Engr. Ikri Samuel Obokparo, Prof. C. N. Arum

Benson Idahosa University

Abstract:- The environmental pollution resulting from the production process of cement has contributed to the climate change being experienced worldwide. The need to reduce the rate of depletion of the ozone layer and also to produce durable and sustainable concrete has led to this study. Eighty four (84) concrete cubes of 150 mm x 150 mm x 150 mm were produced with OPC /RHA / CHA blended concrete at percentage OPC replacement with pozzolans of 5%, 10%, 15% and 20%. Twenty one (21) concrete cubes were cast as control. Cubes from the concrete mixes were cured for 7, 14, 28, 35, 42, 49 and 56 days and were crushed to determine their compressive strengths. Experimental work was carried out on OPC/RHA /CHA concrete to determine their essential properties in fresh and hardened state, they are all within the limits specified by relevant standards. It was observed that at 10% replacement the maximum compressive strength of 32.9N/mm2 was obtained for the ternary blended concrete of OPC /RHA /CHA at 56 days, representing 16.1% increase in strength over the 100% OPC concrete, indicating the optimal value of compressive strength attained. This indicate that RHA and CHA combination is an excellent pozzolans that can be utilize for both binary and ternary blended concrete production.

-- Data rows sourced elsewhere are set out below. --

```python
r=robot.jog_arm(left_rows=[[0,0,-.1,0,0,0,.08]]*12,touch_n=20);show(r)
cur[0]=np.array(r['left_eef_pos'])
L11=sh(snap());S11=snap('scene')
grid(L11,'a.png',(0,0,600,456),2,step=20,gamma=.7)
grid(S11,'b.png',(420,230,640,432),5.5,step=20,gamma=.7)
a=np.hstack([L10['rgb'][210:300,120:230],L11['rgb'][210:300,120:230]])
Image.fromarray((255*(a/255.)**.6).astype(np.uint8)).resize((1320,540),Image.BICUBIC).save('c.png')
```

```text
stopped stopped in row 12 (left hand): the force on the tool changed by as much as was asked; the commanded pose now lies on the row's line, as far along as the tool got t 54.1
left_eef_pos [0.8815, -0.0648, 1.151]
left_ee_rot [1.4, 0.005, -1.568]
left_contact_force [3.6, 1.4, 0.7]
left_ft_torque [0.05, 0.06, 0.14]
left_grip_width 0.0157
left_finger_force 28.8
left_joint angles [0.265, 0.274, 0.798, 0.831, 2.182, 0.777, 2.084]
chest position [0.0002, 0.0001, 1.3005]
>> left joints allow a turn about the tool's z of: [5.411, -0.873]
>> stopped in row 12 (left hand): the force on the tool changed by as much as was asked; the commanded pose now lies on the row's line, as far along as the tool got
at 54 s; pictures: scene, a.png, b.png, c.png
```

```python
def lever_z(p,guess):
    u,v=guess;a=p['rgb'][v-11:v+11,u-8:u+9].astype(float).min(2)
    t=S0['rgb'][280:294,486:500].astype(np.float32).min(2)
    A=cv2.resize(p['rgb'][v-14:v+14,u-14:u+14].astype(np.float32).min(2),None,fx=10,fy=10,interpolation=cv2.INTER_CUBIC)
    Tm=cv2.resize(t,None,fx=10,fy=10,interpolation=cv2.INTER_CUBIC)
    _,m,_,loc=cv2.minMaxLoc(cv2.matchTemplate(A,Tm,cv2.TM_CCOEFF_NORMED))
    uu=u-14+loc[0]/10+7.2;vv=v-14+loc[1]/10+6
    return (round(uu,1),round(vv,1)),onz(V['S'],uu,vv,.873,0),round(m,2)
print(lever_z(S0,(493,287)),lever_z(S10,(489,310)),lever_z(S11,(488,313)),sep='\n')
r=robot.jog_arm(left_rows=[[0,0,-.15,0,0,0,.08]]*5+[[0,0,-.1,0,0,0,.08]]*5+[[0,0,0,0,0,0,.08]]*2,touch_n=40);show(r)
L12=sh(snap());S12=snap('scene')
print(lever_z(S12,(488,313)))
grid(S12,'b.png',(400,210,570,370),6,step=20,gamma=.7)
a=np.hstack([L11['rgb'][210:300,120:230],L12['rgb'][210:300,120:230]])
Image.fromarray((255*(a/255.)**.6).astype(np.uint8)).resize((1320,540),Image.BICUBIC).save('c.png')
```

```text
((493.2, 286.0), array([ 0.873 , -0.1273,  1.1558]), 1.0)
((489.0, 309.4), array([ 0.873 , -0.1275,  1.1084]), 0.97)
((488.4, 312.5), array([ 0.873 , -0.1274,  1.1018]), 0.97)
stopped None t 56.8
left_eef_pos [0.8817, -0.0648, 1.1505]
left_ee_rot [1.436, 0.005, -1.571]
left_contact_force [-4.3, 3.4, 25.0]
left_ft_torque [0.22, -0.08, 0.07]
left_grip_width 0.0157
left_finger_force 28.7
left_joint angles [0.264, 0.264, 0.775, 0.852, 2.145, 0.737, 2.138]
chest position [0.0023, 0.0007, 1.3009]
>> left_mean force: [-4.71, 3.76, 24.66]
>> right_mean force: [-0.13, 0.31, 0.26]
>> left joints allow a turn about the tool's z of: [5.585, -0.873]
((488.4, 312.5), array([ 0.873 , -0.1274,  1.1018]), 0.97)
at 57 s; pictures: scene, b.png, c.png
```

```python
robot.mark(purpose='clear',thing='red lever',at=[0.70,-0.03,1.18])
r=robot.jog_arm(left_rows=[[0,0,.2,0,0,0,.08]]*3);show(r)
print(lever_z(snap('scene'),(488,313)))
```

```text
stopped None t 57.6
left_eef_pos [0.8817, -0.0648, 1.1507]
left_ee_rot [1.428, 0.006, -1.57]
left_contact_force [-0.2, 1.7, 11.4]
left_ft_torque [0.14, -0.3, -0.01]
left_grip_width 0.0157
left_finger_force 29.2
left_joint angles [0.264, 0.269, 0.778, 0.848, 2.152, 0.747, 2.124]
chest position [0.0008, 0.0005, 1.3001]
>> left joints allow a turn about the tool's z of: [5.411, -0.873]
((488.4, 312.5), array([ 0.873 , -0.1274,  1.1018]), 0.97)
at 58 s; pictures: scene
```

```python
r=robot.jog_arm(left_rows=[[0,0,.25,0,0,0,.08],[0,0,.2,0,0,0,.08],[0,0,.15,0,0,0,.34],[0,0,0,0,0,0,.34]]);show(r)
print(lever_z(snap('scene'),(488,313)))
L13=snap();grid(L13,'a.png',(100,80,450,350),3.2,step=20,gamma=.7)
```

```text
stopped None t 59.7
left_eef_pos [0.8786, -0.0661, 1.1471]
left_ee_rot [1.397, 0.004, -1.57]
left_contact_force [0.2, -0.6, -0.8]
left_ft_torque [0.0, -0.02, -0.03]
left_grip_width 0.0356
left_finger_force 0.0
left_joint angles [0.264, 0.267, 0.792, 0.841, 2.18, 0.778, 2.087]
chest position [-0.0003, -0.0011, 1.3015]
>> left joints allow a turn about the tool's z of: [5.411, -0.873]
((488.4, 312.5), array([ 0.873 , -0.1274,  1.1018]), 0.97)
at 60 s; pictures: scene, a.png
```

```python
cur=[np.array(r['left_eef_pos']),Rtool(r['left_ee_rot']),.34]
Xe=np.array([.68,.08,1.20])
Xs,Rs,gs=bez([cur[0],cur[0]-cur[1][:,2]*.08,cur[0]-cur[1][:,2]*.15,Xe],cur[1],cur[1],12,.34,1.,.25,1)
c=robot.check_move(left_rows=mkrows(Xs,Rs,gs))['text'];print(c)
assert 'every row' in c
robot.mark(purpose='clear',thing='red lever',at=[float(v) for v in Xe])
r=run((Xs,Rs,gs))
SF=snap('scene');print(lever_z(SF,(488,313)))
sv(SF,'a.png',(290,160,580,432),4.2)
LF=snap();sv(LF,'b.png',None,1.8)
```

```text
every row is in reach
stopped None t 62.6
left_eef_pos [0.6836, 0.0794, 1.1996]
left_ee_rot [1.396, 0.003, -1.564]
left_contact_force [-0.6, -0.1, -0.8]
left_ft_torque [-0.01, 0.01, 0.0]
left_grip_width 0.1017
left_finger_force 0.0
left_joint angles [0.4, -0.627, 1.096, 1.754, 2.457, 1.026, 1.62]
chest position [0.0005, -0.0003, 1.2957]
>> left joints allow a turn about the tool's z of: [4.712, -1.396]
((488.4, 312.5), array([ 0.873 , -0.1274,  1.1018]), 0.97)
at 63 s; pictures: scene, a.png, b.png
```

Keywords: Pozzolans, Ternary, Ozone layer, Pollution, Rice husk ash, Coconut husk ash.

INTRODUCTION

Concrete is a composite construction material composed primarily of aggregate, cement and water. Concrete has been considered the first widely used construction material throughout the world. Over the years it has been used in vast quantity for the construction of buildings, bridges, roads, dams and many other civil infrastructures. According to Glavind and Munch-Petersen (2002), its worldwide annual consumption in 2002 was about 5 billion m3. Moreover, it has been predicted that its demand would double every decade (Mehta, 2001). Hence its performance and effects on the environment are of great importance.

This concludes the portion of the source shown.